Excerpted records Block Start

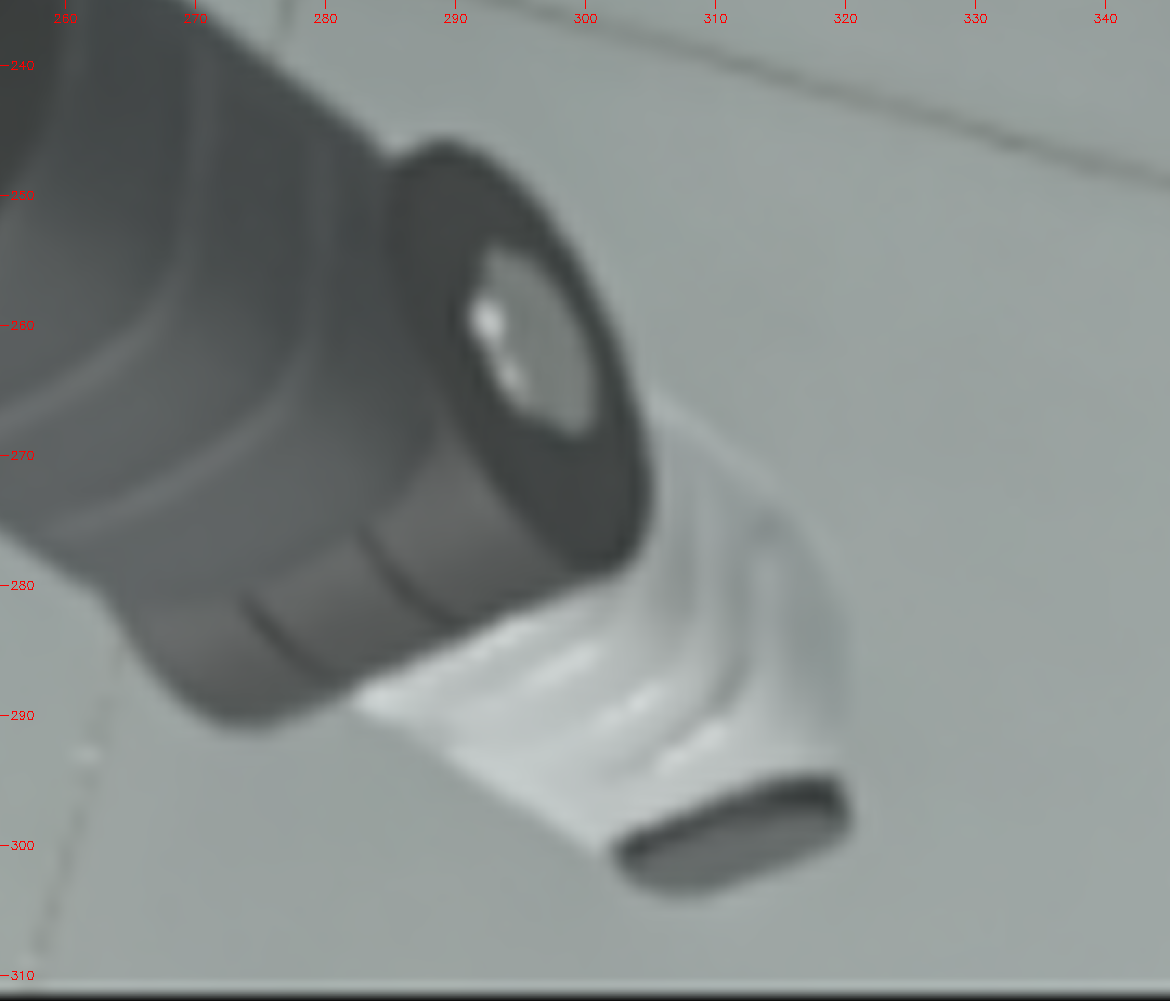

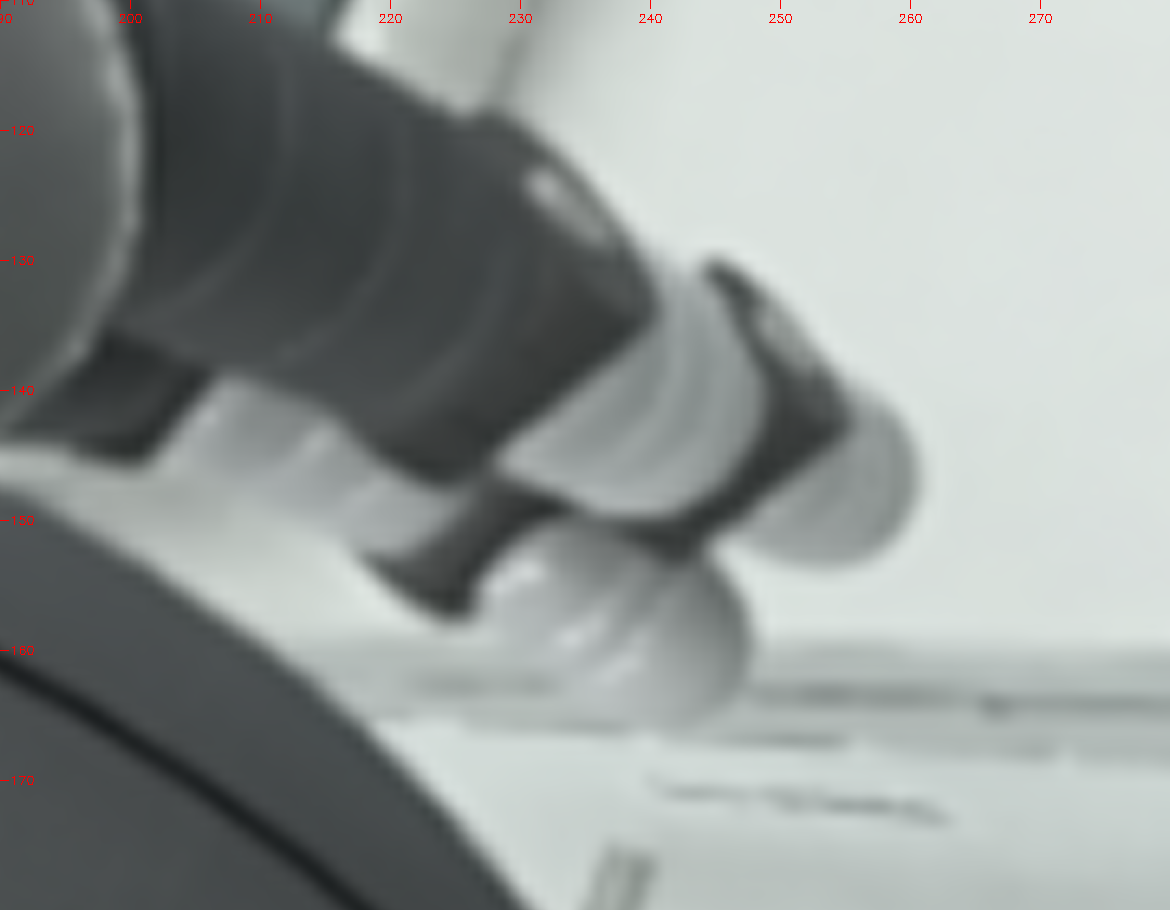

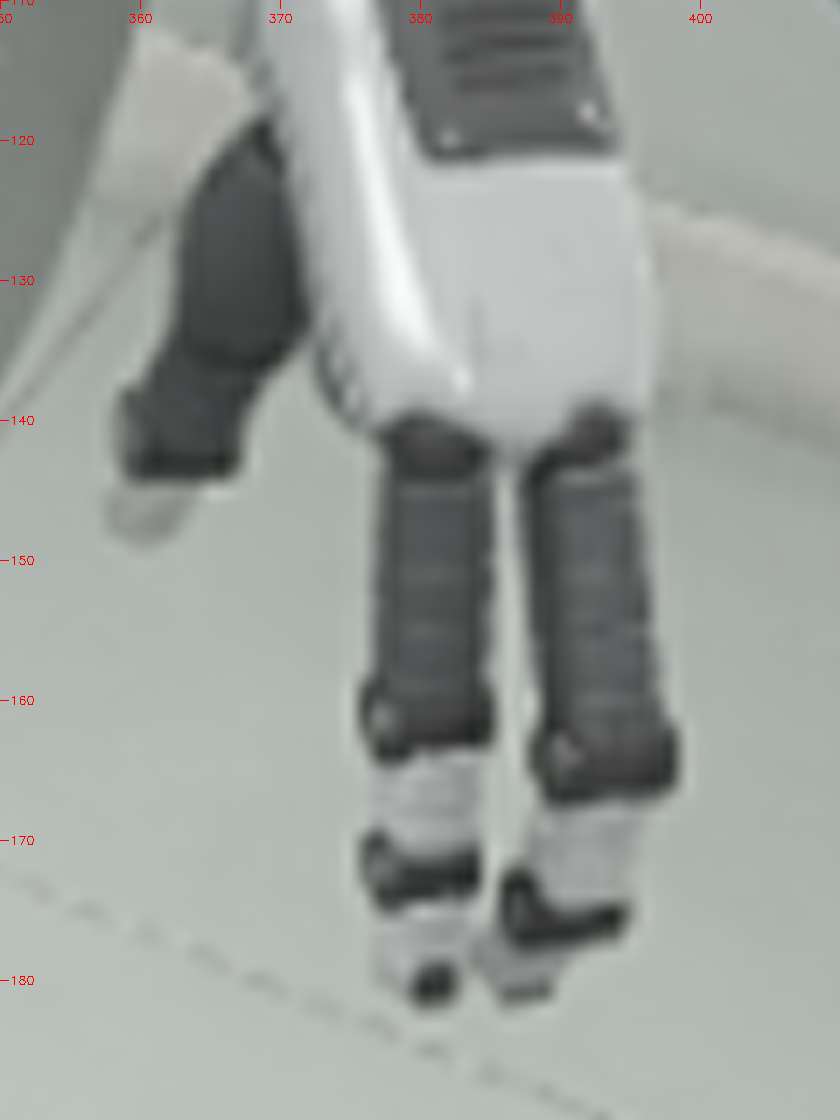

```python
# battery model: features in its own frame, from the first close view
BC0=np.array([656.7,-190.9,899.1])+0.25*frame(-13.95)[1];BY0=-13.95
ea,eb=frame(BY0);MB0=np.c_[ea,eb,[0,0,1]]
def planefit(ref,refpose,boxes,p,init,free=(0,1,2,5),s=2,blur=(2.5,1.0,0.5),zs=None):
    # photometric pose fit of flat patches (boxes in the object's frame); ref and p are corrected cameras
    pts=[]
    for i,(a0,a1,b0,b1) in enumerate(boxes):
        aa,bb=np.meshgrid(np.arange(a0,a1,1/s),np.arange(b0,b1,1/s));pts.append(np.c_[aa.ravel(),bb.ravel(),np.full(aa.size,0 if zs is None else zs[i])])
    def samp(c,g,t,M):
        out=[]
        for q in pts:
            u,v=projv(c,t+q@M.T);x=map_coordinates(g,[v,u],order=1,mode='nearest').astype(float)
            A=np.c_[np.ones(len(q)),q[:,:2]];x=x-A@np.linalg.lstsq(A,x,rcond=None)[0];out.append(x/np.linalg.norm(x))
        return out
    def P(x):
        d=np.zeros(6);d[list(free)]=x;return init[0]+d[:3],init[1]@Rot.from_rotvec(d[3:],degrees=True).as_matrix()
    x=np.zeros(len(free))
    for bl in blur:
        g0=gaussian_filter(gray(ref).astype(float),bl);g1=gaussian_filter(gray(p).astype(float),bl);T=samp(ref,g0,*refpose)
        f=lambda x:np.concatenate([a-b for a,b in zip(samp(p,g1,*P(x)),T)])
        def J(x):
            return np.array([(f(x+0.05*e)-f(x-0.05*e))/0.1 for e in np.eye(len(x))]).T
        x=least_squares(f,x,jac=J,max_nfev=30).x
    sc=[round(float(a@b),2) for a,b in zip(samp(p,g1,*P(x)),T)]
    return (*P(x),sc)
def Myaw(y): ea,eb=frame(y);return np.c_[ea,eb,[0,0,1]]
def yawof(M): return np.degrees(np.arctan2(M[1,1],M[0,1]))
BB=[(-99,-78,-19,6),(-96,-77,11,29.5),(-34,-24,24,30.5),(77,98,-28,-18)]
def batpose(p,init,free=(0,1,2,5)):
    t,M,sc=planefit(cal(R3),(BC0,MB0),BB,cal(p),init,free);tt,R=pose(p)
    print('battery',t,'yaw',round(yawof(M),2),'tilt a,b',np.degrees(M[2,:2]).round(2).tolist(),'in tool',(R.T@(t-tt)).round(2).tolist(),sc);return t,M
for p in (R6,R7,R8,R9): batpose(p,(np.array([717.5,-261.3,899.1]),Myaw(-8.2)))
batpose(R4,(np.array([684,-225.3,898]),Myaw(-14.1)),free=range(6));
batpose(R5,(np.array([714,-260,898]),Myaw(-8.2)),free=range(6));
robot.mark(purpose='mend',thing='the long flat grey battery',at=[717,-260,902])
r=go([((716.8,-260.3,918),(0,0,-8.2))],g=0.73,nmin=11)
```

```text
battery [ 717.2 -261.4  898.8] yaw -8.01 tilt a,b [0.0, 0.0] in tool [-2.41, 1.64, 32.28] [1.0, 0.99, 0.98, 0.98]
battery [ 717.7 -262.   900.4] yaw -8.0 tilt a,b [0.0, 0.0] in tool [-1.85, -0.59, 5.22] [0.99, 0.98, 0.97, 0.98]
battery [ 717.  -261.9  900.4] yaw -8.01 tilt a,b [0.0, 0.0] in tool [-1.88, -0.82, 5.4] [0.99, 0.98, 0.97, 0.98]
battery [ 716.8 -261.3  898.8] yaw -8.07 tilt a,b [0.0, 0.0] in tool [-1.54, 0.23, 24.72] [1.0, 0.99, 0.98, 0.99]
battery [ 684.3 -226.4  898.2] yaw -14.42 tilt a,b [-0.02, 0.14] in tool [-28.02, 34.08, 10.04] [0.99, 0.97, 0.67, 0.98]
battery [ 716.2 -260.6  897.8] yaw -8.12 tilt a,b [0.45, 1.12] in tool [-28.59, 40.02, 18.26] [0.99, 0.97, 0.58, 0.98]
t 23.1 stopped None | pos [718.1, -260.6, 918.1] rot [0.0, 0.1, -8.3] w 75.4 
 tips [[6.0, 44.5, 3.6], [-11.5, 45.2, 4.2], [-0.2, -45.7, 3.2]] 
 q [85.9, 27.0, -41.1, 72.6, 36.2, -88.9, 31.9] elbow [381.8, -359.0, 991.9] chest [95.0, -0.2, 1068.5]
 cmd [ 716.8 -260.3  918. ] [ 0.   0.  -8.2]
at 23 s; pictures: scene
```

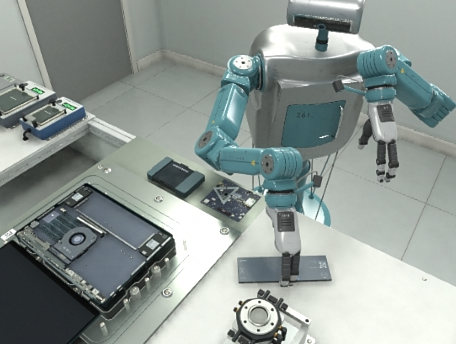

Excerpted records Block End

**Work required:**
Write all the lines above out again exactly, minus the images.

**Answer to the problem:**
```python
# battery model: features in its own frame, from the first close view
BC0=np.array([656.7,-190.9,899.1])+0.25*frame(-13.95)[1];BY0=-13.95
ea,eb=frame(BY0);MB0=np.c_[ea,eb,[0,0,1]]
def planefit(ref,refpose,boxes,p,init,free=(0,1,2,5),s=2,blur=(2.5,1.0,0.5),zs=None):
    # photometric pose fit of flat patches (boxes in the object's frame); ref and p are corrected cameras
    pts=[]
    for i,(a0,a1,b0,b1) in enumerate(boxes):
        aa,bb=np.meshgrid(np.arange(a0,a1,1/s),np.arange(b0,b1,1/s));pts.append(np.c_[aa.ravel(),bb.ravel(),np.full(aa.size,0 if zs is None else zs[i])])
    def samp(c,g,t,M):
        out=[]
        for q in pts:
            u,v=projv(c,t+q@M.T);x=map_coordinates(g,[v,u],order=1,mode='nearest').astype(float)
            A=np.c_[np.ones(len(q)),q[:,:2]];x=x-A@np.linalg.lstsq(A,x,rcond=None)[0];out.append(x/np.linalg.norm(x))
        return out
    def P(x):
        d=np.zeros(6);d[list(free)]=x;return init[0]+d[:3],init[1]@Rot.from_rotvec(d[3:],degrees=True).as_matrix()
    x=np.zeros(len(free))
    for bl in blur:
        g0=gaussian_filter(gray(ref).astype(float),bl);g1=gaussian_filter(gray(p).astype(float),bl);T=samp(ref,g0,*refpose)
        f=lambda x:np.concatenate([a-b for a,b in zip(samp(p,g1,*P(x)),T)])
        def J(x):
            return np.array([(f(x+0.05*e)-f(x-0.05*e))/0.1 for e in np.eye(len(x))]).T
        x=least_squares(f,x,jac=J,max_nfev=30).x
    sc=[round(float(a@b),2) for a,b in zip(samp(p,g1,*P(x)),T)]
    return (*P(x),sc)
def Myaw(y): ea,eb=frame(y);return np.c_[ea,eb,[0,0,1]]
def yawof(M): return np.degrees(np.arctan2(M[1,1],M[0,1]))
BB=[(-99,-78,-19,6),(-96,-77,11,29.5),(-34,-24,24,30.5),(77,98,-28,-18)]
def batpose(p,init,free=(0,1,2,5)):
    t,M,sc=planefit(cal(R3),(BC0,MB0),BB,cal(p),init,free);tt,R=pose(p)
    print('battery',t,'yaw',round(yawof(M),2),'tilt a,b',np.degrees(M[2,:2]).round(2).tolist(),'in tool',(R.T@(t-tt)).round(2).tolist(),sc);return t,M
for p in (R6,R7,R8,R9): batpose(p,(np.array([717.5,-261.3,899.1]),Myaw(-8.2)))
batpose(R4,(np.array([684,-225.3,898]),Myaw(-14.1)),free=range(6));
batpose(R5,(np.array([714,-260,898]),Myaw(-8.2)),free=range(6));
robot.mark(purpose='mend',thing='the long flat grey battery',at=[717,-260,902])
r=go([((716.8,-260.3,918),(0,0,-8.2))],g=0.73,nmin=11)
```

```text
battery [ 717.2 -261.4  898.8] yaw -8.01 tilt a,b [0.0, 0.0] in tool [-2.41, 1.64, 32.28] [1.0, 0.99, 0.98, 0.98]
battery [ 717.7 -262.   900.4] yaw -8.0 tilt a,b [0.0, 0.0] in tool [-1.85, -0.59, 5.22] [0.99, 0.98, 0.97, 0.98]
battery [ 717.  -261.9  900.4] yaw -8.01 tilt a,b [0.0, 0.0] in tool [-1.88, -0.82, 5.4] [0.99, 0.98, 0.97, 0.98]
battery [ 716.8 -261.3  898.8] yaw -8.07 tilt a,b [0.0, 0.0] in tool [-1.54, 0.23, 24.72] [1.0, 0.99, 0.98, 0.99]
battery [ 684.3 -226.4  898.2] yaw -14.42 tilt a,b [-0.02, 0.14] in tool [-28.02, 34.08, 10.04] [0.99, 0.97, 0.67, 0.98]
battery [ 716.2 -260.6  897.8] yaw -8.12 tilt a,b [0.45, 1.12] in tool [-28.59, 40.02, 18.26] [0.99, 0.97, 0.58, 0.98]
t 23.1 stopped None | pos [718.1, -260.6, 918.1] rot [0.0, 0.1, -8.3] w 75.4 
 tips [[6.0, 44.5, 3.6], [-11.5, 45.2, 4.2], [-0.2, -45.7, 3.2]] 
 q [85.9, 27.0, -41.1, 72.6, 36.2, -88.9, 31.9] elbow [381.8, -359.0, 991.9] chest [95.0, -0.2, 1068.5]
 cmd [ 716.8 -260.3  918. ] [ 0.   0.  -8.2]
at 23 s; pictures: scene
```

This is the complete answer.